Em janeiro deste ano, porém, o governo Bolsonaro sancionou uma lei que prorrogou a vigência do Programa de Apoio ao Desenvolvimento Tecnológico da Indústria de Semicondutores (Padis) até 2026. Além disso, o ministro da Economia, Paulo Guedes, indicou, em setembro, que o governo planejava editar uma medida provisória para incentivar a produção doméstica de semicondutores – até o momento, o suposto texto não foi publicado.
“A expectativa é trazer o desenvolvimento desses produtos para o Brasil, de tal maneira a diminuir a nossa dependência externa. Temos capacidade para produzi-los, principalmente porque a indústria brasileira, a cada dia, tem mais demanda por semicondutores, que integram desde brinquedos a automóveis”, afirmou Barbato, da Abinee.

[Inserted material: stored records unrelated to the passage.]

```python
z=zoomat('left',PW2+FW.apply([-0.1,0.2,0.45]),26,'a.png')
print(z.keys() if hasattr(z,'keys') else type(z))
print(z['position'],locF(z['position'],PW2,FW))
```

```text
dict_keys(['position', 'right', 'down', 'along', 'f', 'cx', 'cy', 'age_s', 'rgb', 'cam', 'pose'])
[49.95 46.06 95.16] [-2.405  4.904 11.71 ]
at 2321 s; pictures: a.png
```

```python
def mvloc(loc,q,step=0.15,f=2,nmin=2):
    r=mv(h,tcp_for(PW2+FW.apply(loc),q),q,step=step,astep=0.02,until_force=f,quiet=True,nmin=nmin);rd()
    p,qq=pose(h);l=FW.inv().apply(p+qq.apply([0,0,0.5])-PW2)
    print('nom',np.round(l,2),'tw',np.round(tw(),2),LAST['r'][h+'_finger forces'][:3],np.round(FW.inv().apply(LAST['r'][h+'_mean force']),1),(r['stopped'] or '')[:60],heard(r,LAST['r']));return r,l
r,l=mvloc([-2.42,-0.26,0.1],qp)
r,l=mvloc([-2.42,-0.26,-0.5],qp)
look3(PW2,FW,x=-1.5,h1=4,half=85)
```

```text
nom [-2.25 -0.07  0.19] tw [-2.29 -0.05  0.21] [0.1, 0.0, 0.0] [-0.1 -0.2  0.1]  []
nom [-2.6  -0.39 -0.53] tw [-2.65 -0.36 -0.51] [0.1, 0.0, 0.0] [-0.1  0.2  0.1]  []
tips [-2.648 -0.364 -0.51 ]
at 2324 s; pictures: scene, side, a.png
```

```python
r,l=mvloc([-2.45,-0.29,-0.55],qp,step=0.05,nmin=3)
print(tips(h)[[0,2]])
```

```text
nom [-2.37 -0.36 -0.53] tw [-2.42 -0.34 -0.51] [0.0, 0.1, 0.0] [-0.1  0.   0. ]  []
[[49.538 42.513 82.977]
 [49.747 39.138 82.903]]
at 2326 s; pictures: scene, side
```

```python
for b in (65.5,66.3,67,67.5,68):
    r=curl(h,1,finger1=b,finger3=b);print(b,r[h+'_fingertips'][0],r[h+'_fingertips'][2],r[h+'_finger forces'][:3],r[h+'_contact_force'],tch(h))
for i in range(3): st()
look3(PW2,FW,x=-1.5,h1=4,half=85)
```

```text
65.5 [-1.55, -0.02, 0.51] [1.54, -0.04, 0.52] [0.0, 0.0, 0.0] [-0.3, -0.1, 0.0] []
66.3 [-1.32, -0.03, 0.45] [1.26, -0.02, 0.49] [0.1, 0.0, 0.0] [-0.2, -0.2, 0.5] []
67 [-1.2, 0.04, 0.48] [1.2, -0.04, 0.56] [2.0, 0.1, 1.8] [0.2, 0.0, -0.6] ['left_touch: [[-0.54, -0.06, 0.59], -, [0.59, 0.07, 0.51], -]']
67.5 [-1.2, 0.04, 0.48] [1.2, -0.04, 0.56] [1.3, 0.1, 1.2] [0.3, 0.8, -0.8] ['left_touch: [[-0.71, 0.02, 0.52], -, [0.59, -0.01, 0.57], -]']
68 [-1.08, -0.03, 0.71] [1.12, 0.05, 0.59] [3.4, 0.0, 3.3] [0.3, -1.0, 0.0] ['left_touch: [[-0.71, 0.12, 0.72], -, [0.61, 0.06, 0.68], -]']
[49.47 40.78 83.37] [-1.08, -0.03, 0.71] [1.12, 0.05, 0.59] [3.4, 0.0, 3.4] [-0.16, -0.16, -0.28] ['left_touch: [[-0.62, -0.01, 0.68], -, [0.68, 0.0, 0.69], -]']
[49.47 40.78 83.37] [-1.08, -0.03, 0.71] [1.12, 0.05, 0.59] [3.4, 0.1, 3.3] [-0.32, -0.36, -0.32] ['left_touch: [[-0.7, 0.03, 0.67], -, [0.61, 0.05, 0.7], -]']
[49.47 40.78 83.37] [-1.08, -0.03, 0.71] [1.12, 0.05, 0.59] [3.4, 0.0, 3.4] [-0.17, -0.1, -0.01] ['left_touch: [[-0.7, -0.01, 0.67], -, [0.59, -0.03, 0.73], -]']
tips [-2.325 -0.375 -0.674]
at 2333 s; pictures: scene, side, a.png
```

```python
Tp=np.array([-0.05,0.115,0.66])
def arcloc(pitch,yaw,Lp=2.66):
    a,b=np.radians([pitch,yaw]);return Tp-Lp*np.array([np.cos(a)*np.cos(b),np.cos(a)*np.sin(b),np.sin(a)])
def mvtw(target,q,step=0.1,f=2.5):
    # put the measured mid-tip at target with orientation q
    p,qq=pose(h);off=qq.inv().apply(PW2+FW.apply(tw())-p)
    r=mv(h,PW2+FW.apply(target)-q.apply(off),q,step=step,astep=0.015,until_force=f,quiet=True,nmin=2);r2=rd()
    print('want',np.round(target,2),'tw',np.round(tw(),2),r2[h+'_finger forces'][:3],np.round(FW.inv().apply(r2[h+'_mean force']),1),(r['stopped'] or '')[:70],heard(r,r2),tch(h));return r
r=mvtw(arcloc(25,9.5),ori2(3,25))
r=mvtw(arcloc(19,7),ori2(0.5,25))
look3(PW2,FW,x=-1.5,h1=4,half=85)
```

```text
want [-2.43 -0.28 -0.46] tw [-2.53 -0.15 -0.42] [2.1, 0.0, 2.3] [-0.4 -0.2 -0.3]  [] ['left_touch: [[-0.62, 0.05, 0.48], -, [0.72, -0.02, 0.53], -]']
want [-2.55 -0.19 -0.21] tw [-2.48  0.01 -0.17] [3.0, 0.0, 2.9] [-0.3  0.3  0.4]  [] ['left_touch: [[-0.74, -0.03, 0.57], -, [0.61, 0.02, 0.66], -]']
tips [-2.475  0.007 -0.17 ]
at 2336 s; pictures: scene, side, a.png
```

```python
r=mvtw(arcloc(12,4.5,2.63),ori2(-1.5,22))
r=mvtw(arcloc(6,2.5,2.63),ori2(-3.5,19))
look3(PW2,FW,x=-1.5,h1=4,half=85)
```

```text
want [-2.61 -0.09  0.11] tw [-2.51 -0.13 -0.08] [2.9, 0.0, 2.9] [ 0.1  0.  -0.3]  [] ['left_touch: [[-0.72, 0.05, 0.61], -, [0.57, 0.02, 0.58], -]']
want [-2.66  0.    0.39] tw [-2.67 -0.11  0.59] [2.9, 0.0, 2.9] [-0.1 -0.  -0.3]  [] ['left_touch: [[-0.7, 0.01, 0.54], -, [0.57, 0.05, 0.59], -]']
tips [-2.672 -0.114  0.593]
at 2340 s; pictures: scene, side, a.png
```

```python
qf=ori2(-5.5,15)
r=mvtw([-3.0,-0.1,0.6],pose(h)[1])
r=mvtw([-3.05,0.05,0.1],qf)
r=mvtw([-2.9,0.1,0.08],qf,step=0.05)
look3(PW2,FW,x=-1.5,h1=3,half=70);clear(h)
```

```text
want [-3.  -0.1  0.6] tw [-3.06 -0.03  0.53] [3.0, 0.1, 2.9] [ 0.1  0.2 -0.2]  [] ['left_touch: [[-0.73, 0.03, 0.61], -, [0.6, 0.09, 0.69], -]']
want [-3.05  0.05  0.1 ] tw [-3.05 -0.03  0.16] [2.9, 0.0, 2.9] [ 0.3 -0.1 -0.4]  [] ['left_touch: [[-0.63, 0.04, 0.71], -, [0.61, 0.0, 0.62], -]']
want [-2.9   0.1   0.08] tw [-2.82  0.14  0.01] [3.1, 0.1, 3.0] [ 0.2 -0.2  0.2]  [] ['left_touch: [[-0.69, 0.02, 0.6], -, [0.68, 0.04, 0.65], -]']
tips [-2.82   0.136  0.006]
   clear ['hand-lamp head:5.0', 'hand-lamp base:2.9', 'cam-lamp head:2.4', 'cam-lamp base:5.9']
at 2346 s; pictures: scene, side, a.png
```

Gontjio, por sua vez, salienta que os países líderes na produção dos chips mais potentes concedem subsídios vultosos às fábricas, o que dificilmente o Estado brasileiro poderia fazer. No entanto, para se precaver de crises internacionais e disputas geopolíticas, o País poderia considerar produzir chips intermediários.
“É importante ter essa atividade no território nacional pela questão da indústria de prontidão, poder produzir internamente quando fica mais difícil adquirir fora. Assim, mesmo que não façamos os chips mais poderosos, evitaríamos a escassez que impede as indústrias de operar”, avaliou o secretário.